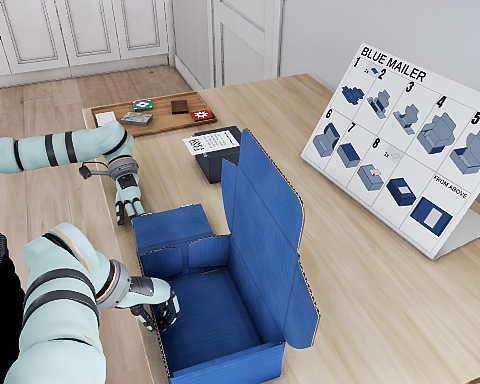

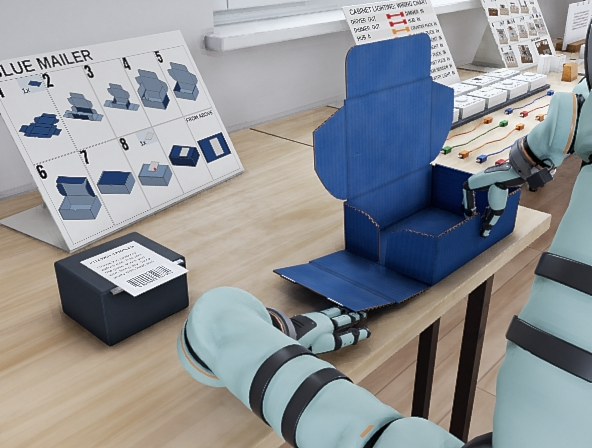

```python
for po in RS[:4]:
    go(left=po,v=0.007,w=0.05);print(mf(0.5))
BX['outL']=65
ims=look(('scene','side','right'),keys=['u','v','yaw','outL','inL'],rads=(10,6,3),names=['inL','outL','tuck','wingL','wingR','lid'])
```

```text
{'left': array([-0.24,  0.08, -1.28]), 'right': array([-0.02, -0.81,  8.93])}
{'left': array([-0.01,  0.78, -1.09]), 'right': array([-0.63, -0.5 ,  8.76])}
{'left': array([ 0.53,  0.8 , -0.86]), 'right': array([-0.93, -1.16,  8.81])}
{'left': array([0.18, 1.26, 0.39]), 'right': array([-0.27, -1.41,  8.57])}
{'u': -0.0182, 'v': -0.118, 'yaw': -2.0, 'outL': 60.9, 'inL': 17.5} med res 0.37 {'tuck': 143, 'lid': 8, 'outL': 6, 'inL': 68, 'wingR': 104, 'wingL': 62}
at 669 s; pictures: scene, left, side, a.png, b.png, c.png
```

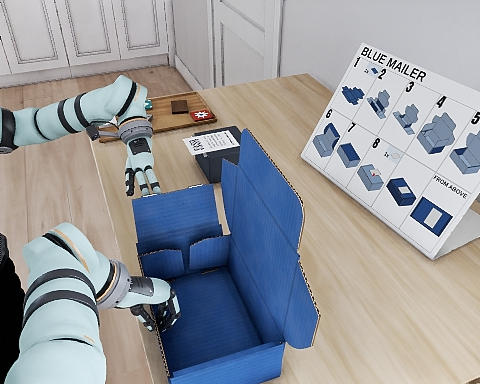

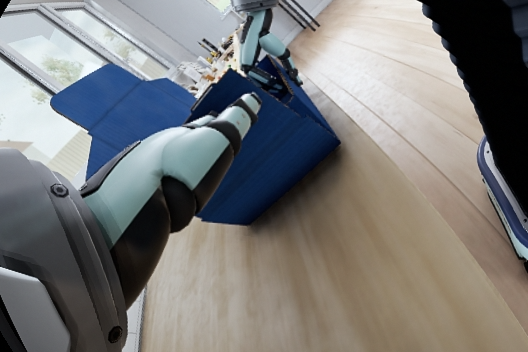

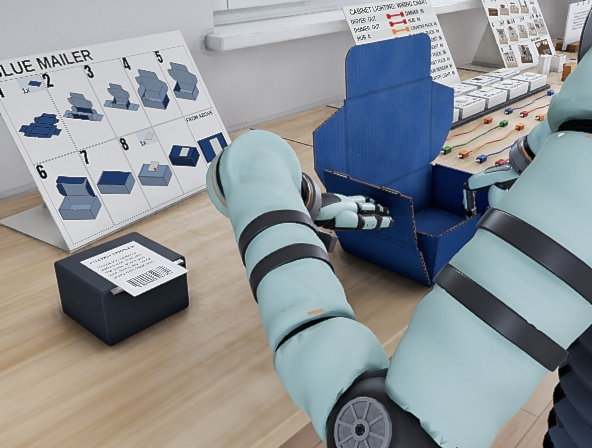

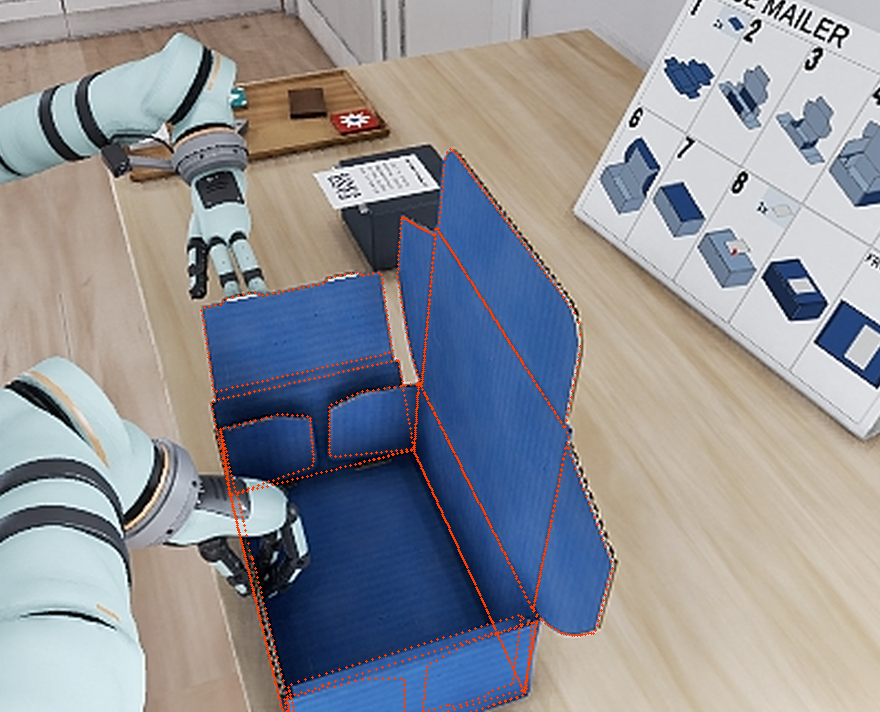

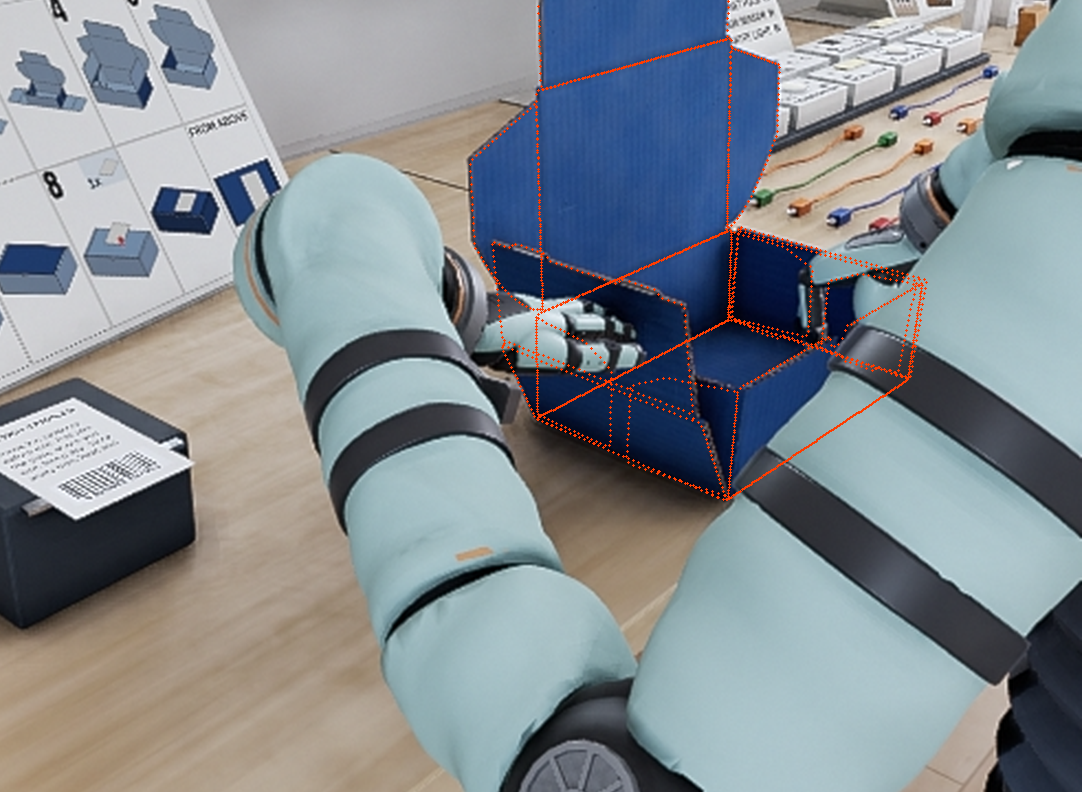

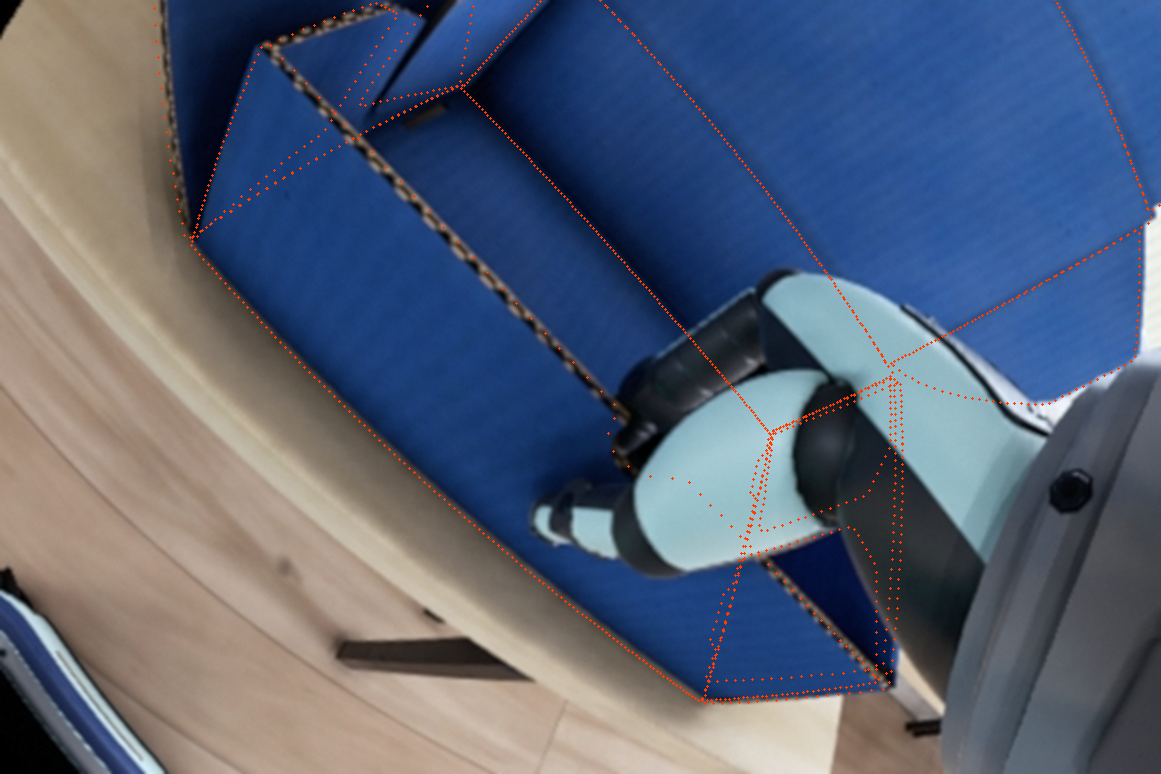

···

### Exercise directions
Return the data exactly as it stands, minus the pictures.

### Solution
```python
for po in RS[:4]:
    go(left=po,v=0.007,w=0.05);print(mf(0.5))
BX['outL']=65
ims=look(('scene','side','right'),keys=['u','v','yaw','outL','inL'],rads=(10,6,3),names=['inL','outL','tuck','wingL','wingR','lid'])
```

```text
{'left': array([-0.24,  0.08, -1.28]), 'right': array([-0.02, -0.81,  8.93])}
{'left': array([-0.01,  0.78, -1.09]), 'right': array([-0.63, -0.5 ,  8.76])}
{'left': array([ 0.53,  0.8 , -0.86]), 'right': array([-0.93, -1.16,  8.81])}
{'left': array([0.18, 1.26, 0.39]), 'right': array([-0.27, -1.41,  8.57])}
{'u': -0.0182, 'v': -0.118, 'yaw': -2.0, 'outL': 60.9, 'inL': 17.5} med res 0.37 {'tuck': 143, 'lid': 8, 'outL': 6, 'inL': 68, 'wingR': 104, 'wingL': 62}
at 669 s; pictures: scene, left, side, a.png, b.png, c.png
```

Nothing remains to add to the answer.